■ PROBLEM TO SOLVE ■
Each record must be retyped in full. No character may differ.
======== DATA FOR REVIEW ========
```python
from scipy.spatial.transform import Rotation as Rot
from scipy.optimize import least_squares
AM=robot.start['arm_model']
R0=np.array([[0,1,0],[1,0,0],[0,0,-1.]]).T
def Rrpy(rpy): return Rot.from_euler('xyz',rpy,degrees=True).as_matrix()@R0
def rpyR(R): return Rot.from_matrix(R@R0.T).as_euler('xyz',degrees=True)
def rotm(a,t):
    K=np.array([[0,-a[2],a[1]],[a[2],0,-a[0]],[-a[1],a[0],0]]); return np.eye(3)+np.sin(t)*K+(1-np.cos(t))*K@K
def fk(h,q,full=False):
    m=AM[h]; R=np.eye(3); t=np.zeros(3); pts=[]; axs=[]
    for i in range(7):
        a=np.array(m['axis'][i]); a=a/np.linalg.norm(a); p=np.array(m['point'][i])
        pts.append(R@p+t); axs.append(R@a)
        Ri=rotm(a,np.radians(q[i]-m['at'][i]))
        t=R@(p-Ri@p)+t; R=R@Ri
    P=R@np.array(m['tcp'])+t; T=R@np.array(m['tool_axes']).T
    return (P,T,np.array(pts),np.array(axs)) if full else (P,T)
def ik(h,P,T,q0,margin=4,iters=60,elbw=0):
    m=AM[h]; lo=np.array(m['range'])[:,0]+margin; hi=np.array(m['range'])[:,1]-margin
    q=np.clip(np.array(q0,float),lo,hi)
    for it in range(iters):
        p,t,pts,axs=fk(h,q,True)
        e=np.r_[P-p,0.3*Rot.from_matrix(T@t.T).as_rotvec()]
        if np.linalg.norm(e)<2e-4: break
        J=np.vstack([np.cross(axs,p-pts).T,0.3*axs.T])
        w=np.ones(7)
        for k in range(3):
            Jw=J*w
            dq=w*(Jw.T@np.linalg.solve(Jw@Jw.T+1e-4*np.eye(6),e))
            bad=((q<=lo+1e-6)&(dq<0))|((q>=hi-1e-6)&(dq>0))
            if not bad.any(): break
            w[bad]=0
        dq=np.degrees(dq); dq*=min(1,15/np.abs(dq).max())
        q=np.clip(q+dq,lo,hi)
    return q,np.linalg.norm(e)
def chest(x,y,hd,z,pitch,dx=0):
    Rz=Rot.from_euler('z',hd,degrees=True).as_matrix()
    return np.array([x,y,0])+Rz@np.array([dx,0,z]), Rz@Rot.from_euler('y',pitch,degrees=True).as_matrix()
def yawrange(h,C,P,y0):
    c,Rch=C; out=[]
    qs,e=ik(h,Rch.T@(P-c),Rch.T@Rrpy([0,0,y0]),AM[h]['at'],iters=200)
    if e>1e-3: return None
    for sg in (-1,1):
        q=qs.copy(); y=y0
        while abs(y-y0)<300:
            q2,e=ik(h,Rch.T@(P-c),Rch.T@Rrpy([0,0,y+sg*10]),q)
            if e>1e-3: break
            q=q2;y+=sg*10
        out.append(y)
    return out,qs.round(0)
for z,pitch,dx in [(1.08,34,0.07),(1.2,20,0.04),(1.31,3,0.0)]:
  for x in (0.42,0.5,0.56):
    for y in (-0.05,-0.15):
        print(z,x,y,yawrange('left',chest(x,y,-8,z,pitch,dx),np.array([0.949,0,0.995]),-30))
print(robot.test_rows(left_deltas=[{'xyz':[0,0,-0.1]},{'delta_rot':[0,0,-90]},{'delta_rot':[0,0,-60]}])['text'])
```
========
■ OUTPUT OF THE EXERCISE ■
```python
from scipy.spatial.transform import Rotation as Rot
from scipy.optimize import least_squares
AM=robot.start['arm_model']
R0=np.array([[0,1,0],[1,0,0],[0,0,-1.]]).T
def Rrpy(rpy): return Rot.from_euler('xyz',rpy,degrees=True).as_matrix()@R0
def rpyR(R): return Rot.from_matrix(R@R0.T).as_euler('xyz',degrees=True)
def rotm(a,t):
    K=np.array([[0,-a[2],a[1]],[a[2],0,-a[0]],[-a[1],a[0],0]]); return np.eye(3)+np.sin(t)*K+(1-np.cos(t))*K@K
def fk(h,q,full=False):
    m=AM[h]; R=np.eye(3); t=np.zeros(3); pts=[]; axs=[]
    for i in range(7):
        a=np.array(m['axis'][i]); a=a/np.linalg.norm(a); p=np.array(m['point'][i])
        pts.append(R@p+t); axs.append(R@a)
        Ri=rotm(a,np.radians(q[i]-m['at'][i]))
        t=R@(p-Ri@p)+t; R=R@Ri
    P=R@np.array(m['tcp'])+t; T=R@np.array(m['tool_axes']).T
    return (P,T,np.array(pts),np.array(axs)) if full else (P,T)
def ik(h,P,T,q0,margin=4,iters=60,elbw=0):
    m=AM[h]; lo=np.array(m['range'])[:,0]+margin; hi=np.array(m['range'])[:,1]-margin
    q=np.clip(np.array(q0,float),lo,hi)
    for it in range(iters):
        p,t,pts,axs=fk(h,q,True)
        e=np.r_[P-p,0.3*Rot.from_matrix(T@t.T).as_rotvec()]
        if np.linalg.norm(e)<2e-4: break
        J=np.vstack([np.cross(axs,p-pts).T,0.3*axs.T])
        w=np.ones(7)
        for k in range(3):
            Jw=J*w
            dq=w*(Jw.T@np.linalg.solve(Jw@Jw.T+1e-4*np.eye(6),e))
            bad=((q<=lo+1e-6)&(dq<0))|((q>=hi-1e-6)&(dq>0))
            if not bad.any(): break
            w[bad]=0
        dq=np.degrees(dq); dq*=min(1,15/np.abs(dq).max())
        q=np.clip(q+dq,lo,hi)
    return q,np.linalg.norm(e)
def chest(x,y,hd,z,pitch,dx=0):
    Rz=Rot.from_euler('z',hd,degrees=True).as_matrix()
    return np.array([x,y,0])+Rz@np.array([dx,0,z]), Rz@Rot.from_euler('y',pitch,degrees=True).as_matrix()
def yawrange(h,C,P,y0):
    c,Rch=C; out=[]
    qs,e=ik(h,Rch.T@(P-c),Rch.T@Rrpy([0,0,y0]),AM[h]['at'],iters=200)
    if e>1e-3: return None
    for sg in (-1,1):
        q=qs.copy(); y=y0
        while abs(y-y0)<300:
            q2,e=ik(h,Rch.T@(P-c),Rch.T@Rrpy([0,0,y+sg*10]),q)
            if e>1e-3: break
            q=q2;y+=sg*10
        out.append(y)
    return out,qs.round(0)
for z,pitch,dx in [(1.08,34,0.07),(1.2,20,0.04),(1.31,3,0.0)]:
  for x in (0.42,0.5,0.56):
    for y in (-0.05,-0.15):
        print(z,x,y,yawrange('left',chest(x,y,-8,z,pitch,dx),np.array([0.949,0,0.995]),-30))
print(robot.test_rows(left_deltas=[{'xyz':[0,0,-0.1]},{'delta_rot':[0,0,-90]},{'delta_rot':[0,0,-60]}])['text'])
```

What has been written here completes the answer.